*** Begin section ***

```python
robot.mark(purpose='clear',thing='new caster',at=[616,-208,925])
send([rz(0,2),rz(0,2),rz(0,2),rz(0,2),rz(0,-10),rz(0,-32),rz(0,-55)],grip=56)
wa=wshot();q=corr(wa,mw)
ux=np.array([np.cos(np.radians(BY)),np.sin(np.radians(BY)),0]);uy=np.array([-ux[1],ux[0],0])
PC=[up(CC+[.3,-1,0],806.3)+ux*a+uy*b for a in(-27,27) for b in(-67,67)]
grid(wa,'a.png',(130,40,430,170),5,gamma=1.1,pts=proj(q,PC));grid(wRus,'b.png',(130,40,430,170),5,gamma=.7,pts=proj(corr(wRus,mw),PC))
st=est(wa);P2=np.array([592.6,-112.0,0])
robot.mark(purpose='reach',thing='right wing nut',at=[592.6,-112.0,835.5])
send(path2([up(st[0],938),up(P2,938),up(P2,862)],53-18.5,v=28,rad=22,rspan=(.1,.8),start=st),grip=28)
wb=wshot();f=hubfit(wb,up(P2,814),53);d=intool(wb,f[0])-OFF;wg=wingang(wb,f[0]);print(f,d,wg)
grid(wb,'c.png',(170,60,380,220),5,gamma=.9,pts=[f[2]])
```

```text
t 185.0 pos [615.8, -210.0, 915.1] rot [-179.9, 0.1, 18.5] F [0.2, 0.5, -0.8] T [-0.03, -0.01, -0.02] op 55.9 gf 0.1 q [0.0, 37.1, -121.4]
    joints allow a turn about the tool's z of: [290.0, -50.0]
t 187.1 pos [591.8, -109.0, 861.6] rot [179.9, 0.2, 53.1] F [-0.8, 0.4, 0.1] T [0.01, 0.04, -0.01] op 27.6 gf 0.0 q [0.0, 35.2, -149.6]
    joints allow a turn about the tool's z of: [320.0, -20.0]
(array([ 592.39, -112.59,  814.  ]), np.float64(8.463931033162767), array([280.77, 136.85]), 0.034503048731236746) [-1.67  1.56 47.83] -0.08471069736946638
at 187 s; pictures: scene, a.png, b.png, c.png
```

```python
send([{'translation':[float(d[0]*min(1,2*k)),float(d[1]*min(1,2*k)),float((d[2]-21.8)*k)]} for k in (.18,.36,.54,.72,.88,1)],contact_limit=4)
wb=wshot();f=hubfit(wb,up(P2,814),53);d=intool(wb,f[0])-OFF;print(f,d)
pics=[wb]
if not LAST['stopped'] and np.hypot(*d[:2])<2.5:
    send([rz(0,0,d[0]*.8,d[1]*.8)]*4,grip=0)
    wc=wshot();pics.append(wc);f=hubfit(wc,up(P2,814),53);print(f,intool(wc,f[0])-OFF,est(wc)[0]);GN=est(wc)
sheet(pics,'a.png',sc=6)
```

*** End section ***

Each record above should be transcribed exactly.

```python
robot.mark(purpose='clear',thing='new caster',at=[616,-208,925])
send([rz(0,2),rz(0,2),rz(0,2),rz(0,2),rz(0,-10),rz(0,-32),rz(0,-55)],grip=56)
wa=wshot();q=corr(wa,mw)
ux=np.array([np.cos(np.radians(BY)),np.sin(np.radians(BY)),0]);uy=np.array([-ux[1],ux[0],0])
PC=[up(CC+[.3,-1,0],806.3)+ux*a+uy*b for a in(-27,27) for b in(-67,67)]
grid(wa,'a.png',(130,40,430,170),5,gamma=1.1,pts=proj(q,PC));grid(wRus,'b.png',(130,40,430,170),5,gamma=.7,pts=proj(corr(wRus,mw),PC))
st=est(wa);P2=np.array([592.6,-112.0,0])
robot.mark(purpose='reach',thing='right wing nut',at=[592.6,-112.0,835.5])
send(path2([up(st[0],938),up(P2,938),up(P2,862)],53-18.5,v=28,rad=22,rspan=(.1,.8),start=st),grip=28)
wb=wshot();f=hubfit(wb,up(P2,814),53);d=intool(wb,f[0])-OFF;wg=wingang(wb,f[0]);print(f,d,wg)
grid(wb,'c.png',(170,60,380,220),5,gamma=.9,pts=[f[2]])
```

```text
t 185.0 pos [615.8, -210.0, 915.1] rot [-179.9, 0.1, 18.5] F [0.2, 0.5, -0.8] T [-0.03, -0.01, -0.02] op 55.9 gf 0.1 q [0.0, 37.1, -121.4]
    joints allow a turn about the tool's z of: [290.0, -50.0]
t 187.1 pos [591.8, -109.0, 861.6] rot [179.9, 0.2, 53.1] F [-0.8, 0.4, 0.1] T [0.01, 0.04, -0.01] op 27.6 gf 0.0 q [0.0, 35.2, -149.6]
    joints allow a turn about the tool's z of: [320.0, -20.0]
(array([ 592.39, -112.59,  814.  ]), np.float64(8.463931033162767), array([280.77, 136.85]), 0.034503048731236746) [-1.67  1.56 47.83] -0.08471069736946638
at 187 s; pictures: scene, a.png, b.png, c.png
```

```python
send([{'translation':[float(d[0]*min(1,2*k)),float(d[1]*min(1,2*k)),float((d[2]-21.8)*k)]} for k in (.18,.36,.54,.72,.88,1)],contact_limit=4)
wb=wshot();f=hubfit(wb,up(P2,814),53);d=intool(wb,f[0])-OFF;print(f,d)
pics=[wb]
if not LAST['stopped'] and np.hypot(*d[:2])<2.5:
    send([rz(0,0,d[0]*.8,d[1]*.8)]*4,grip=0)
    wc=wshot();pics.append(wc);f=hubfit(wc,up(P2,814),53);print(f,intool(wc,f[0])-OFF,est(wc)[0]);GN=est(wc)
sheet(pics,'a.png',sc=6)
```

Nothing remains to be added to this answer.